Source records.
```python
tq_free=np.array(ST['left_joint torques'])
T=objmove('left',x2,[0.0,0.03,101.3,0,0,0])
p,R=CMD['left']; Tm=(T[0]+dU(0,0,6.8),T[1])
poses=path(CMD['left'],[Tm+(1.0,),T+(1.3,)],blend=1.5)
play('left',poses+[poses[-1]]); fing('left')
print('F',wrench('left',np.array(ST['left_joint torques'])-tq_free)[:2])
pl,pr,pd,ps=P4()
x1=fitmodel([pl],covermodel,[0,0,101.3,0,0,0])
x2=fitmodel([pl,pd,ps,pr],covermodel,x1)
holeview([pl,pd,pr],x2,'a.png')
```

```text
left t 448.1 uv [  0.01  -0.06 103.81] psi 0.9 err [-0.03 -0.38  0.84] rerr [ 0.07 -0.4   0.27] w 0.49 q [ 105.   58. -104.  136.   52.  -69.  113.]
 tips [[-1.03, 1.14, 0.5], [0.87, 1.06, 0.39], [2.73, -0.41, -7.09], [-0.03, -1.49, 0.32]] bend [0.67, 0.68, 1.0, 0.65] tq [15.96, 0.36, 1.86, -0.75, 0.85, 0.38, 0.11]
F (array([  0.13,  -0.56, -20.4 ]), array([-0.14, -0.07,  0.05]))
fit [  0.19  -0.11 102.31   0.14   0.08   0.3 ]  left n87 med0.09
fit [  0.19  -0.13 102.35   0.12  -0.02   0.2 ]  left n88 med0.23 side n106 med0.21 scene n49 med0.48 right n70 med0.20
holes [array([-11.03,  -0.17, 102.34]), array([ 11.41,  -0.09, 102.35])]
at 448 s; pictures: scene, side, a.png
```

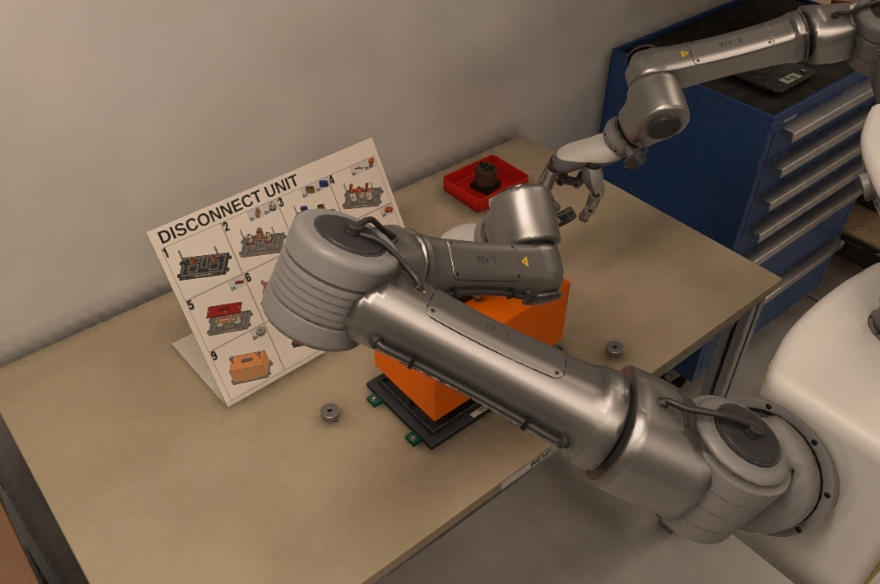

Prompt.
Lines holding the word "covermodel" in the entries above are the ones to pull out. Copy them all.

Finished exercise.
x1=fitmodel([pl],covermodel,[0,0,101.3,0,0,0])
x2=fitmodel([pl,pd,ps,pr],covermodel,x1)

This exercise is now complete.